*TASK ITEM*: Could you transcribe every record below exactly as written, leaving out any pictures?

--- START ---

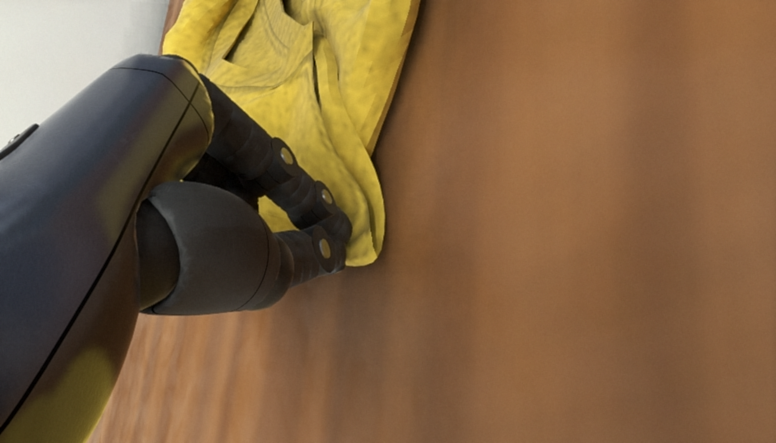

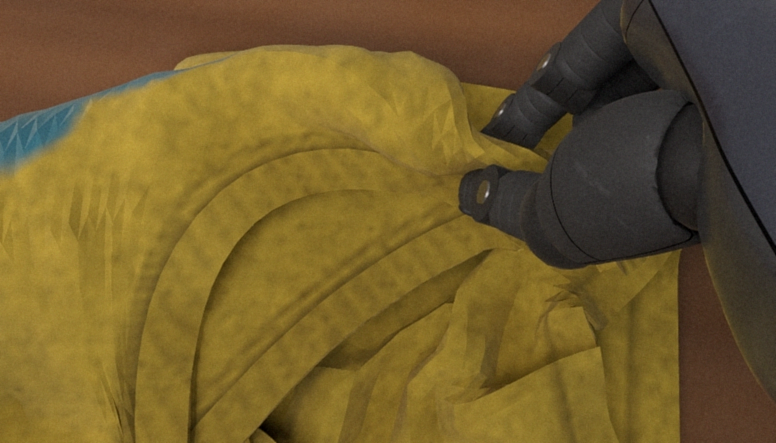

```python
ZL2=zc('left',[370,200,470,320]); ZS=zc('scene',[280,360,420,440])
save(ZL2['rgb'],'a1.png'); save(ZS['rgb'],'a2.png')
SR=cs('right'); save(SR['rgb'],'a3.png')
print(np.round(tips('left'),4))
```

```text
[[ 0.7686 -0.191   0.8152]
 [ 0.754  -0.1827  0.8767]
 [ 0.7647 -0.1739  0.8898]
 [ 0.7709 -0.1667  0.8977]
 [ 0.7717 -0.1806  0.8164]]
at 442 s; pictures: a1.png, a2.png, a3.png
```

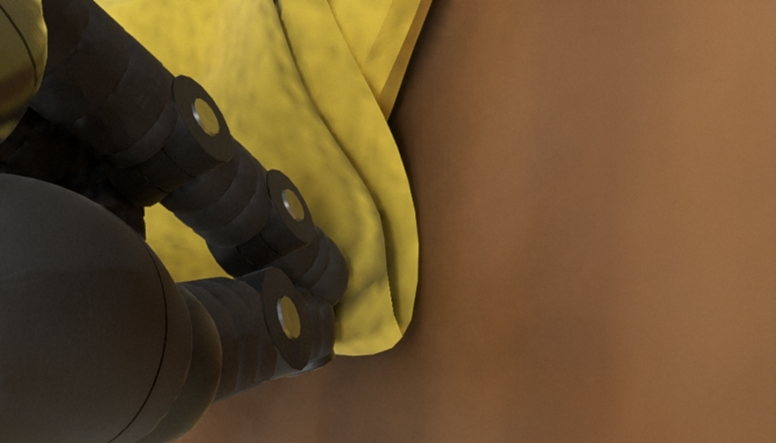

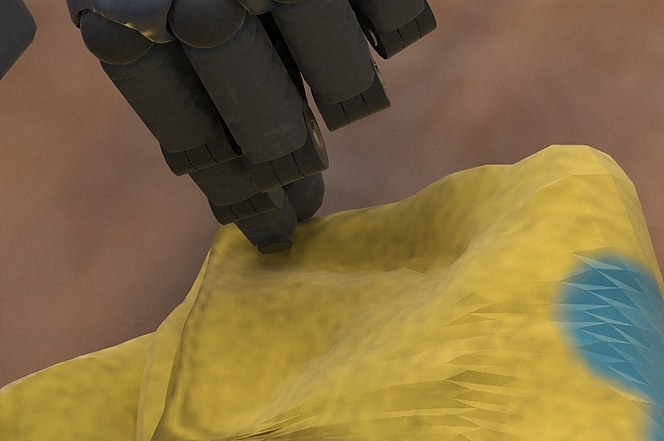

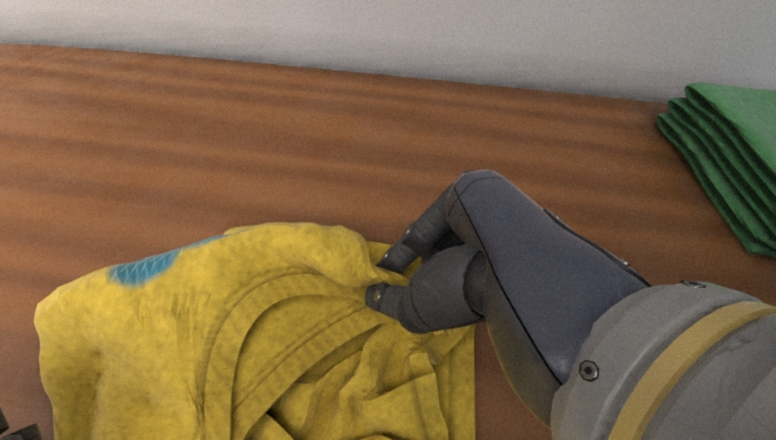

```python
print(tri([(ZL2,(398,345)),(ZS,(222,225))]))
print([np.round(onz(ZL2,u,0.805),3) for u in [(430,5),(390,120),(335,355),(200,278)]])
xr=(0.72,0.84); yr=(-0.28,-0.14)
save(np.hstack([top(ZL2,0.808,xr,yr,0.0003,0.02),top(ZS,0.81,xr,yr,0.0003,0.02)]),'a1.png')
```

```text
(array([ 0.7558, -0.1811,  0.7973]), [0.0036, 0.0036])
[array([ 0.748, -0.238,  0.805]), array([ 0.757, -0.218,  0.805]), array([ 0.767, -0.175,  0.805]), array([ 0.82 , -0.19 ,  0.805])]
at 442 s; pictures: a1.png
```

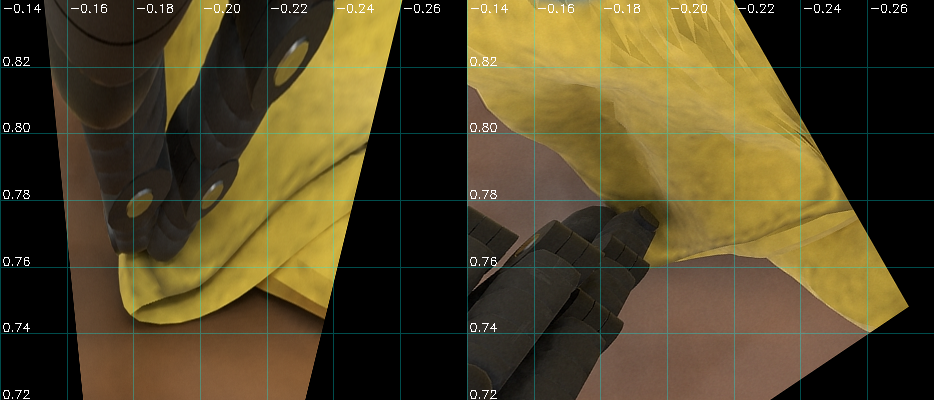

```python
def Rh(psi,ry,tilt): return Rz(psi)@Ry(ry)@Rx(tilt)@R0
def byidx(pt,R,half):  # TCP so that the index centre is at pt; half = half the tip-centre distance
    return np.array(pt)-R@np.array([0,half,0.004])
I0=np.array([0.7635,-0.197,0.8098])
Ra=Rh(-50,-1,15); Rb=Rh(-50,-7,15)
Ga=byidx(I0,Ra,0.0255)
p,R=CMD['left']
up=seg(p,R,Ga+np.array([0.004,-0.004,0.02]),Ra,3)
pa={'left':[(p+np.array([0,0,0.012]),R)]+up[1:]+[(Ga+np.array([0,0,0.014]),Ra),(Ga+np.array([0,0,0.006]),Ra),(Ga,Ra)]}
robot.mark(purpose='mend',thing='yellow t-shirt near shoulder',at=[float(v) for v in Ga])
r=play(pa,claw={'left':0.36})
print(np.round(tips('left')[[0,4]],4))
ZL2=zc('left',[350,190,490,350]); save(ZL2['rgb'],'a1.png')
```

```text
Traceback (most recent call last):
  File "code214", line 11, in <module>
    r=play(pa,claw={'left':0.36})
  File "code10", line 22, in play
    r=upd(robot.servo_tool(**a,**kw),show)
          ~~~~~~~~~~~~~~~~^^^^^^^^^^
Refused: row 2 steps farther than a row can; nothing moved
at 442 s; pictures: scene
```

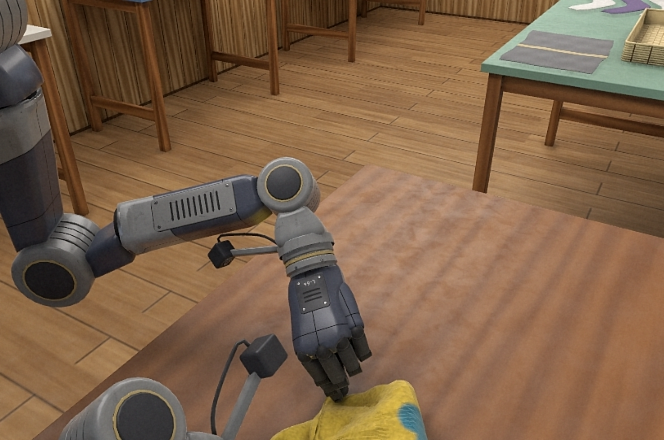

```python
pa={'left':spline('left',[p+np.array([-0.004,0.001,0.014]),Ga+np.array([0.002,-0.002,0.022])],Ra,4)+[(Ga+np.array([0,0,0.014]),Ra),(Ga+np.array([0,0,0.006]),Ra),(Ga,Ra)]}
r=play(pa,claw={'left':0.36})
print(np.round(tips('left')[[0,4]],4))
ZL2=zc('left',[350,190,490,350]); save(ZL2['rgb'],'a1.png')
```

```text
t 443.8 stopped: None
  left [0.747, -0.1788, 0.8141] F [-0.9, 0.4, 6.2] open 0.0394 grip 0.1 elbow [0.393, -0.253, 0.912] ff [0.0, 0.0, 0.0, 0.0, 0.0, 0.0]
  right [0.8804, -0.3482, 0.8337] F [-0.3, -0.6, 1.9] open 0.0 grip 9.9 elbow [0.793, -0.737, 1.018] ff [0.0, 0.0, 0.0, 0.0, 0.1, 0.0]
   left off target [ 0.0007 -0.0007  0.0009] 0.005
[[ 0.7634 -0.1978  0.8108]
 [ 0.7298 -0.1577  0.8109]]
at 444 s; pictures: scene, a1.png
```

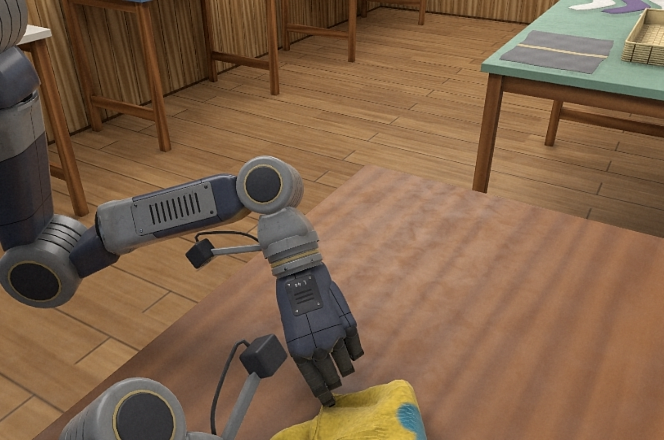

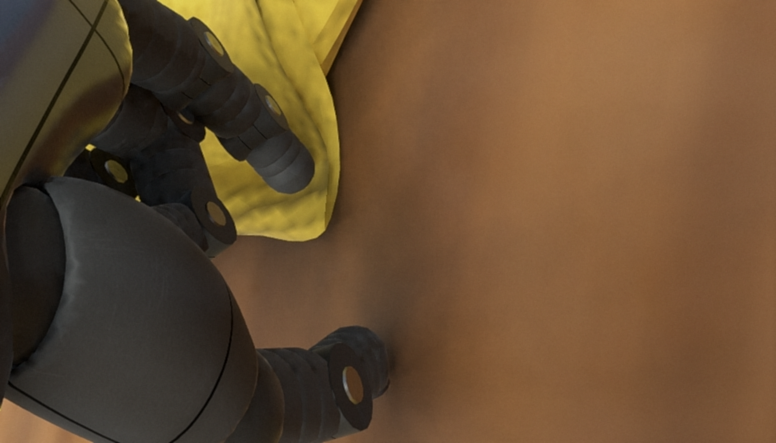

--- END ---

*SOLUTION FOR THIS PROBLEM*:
```python
ZL2=zc('left',[370,200,470,320]); ZS=zc('scene',[280,360,420,440])
save(ZL2['rgb'],'a1.png'); save(ZS['rgb'],'a2.png')
SR=cs('right'); save(SR['rgb'],'a3.png')
print(np.round(tips('left'),4))
```

```text
[[ 0.7686 -0.191   0.8152]
 [ 0.754  -0.1827  0.8767]
 [ 0.7647 -0.1739  0.8898]
 [ 0.7709 -0.1667  0.8977]
 [ 0.7717 -0.1806  0.8164]]
at 442 s; pictures: a1.png, a2.png, a3.png
```




```python
print(tri([(ZL2,(398,345)),(ZS,(222,225))]))
print([np.round(onz(ZL2,u,0.805),3) for u in [(430,5),(390,120),(335,355),(200,278)]])
xr=(0.72,0.84); yr=(-0.28,-0.14)
save(np.hstack([top(ZL2,0.808,xr,yr,0.0003,0.02),top(ZS,0.81,xr,yr,0.0003,0.02)]),'a1.png')
```

```text
(array([ 0.7558, -0.1811,  0.7973]), [0.0036, 0.0036])
[array([ 0.748, -0.238,  0.805]), array([ 0.757, -0.218,  0.805]), array([ 0.767, -0.175,  0.805]), array([ 0.82 , -0.19 ,  0.805])]
at 442 s; pictures: a1.png
```


```python
def Rh(psi,ry,tilt): return Rz(psi)@Ry(ry)@Rx(tilt)@R0
def byidx(pt,R,half):  # TCP so that the index centre is at pt; half = half the tip-centre distance
    return np.array(pt)-R@np.array([0,half,0.004])
I0=np.array([0.7635,-0.197,0.8098])
Ra=Rh(-50,-1,15); Rb=Rh(-50,-7,15)
Ga=byidx(I0,Ra,0.0255)
p,R=CMD['left']
up=seg(p,R,Ga+np.array([0.004,-0.004,0.02]),Ra,3)
pa={'left':[(p+np.array([0,0,0.012]),R)]+up[1:]+[(Ga+np.array([0,0,0.014]),Ra),(Ga+np.array([0,0,0.006]),Ra),(Ga,Ra)]}
robot.mark(purpose='mend',thing='yellow t-shirt near shoulder',at=[float(v) for v in Ga])
r=play(pa,claw={'left':0.36})
print(np.round(tips('left')[[0,4]],4))
ZL2=zc('left',[350,190,490,350]); save(ZL2['rgb'],'a1.png')
```

```text
Traceback (most recent call last):
  File "code214", line 11, in <module>
    r=play(pa,claw={'left':0.36})
  File "code10", line 22, in play
    r=upd(robot.servo_tool(**a,**kw),show)
          ~~~~~~~~~~~~~~~~^^^^^^^^^^
Refused: row 2 steps farther than a row can; nothing moved
at 442 s; pictures: scene
```


```python
pa={'left':spline('left',[p+np.array([-0.004,0.001,0.014]),Ga+np.array([0.002,-0.002,0.022])],Ra,4)+[(Ga+np.array([0,0,0.014]),Ra),(Ga+np.array([0,0,0.006]),Ra),(Ga,Ra)]}
r=play(pa,claw={'left':0.36})
print(np.round(tips('left')[[0,4]],4))
ZL2=zc('left',[350,190,490,350]); save(ZL2['rgb'],'a1.png')
```

```text
t 443.8 stopped: None
  left [0.747, -0.1788, 0.8141] F [-0.9, 0.4, 6.2] open 0.0394 grip 0.1 elbow [0.393, -0.253, 0.912] ff [0.0, 0.0, 0.0, 0.0, 0.0, 0.0]
  right [0.8804, -0.3482, 0.8337] F [-0.3, -0.6, 1.9] open 0.0 grip 9.9 elbow [0.793, -0.737, 1.018] ff [0.0, 0.0, 0.0, 0.0, 0.1, 0.0]
   left off target [ 0.0007 -0.0007  0.0009] 0.005
[[ 0.7634 -0.1978  0.8108]
 [ 0.7298 -0.1577  0.8109]]
at 444 s; pictures: scene, a1.png
```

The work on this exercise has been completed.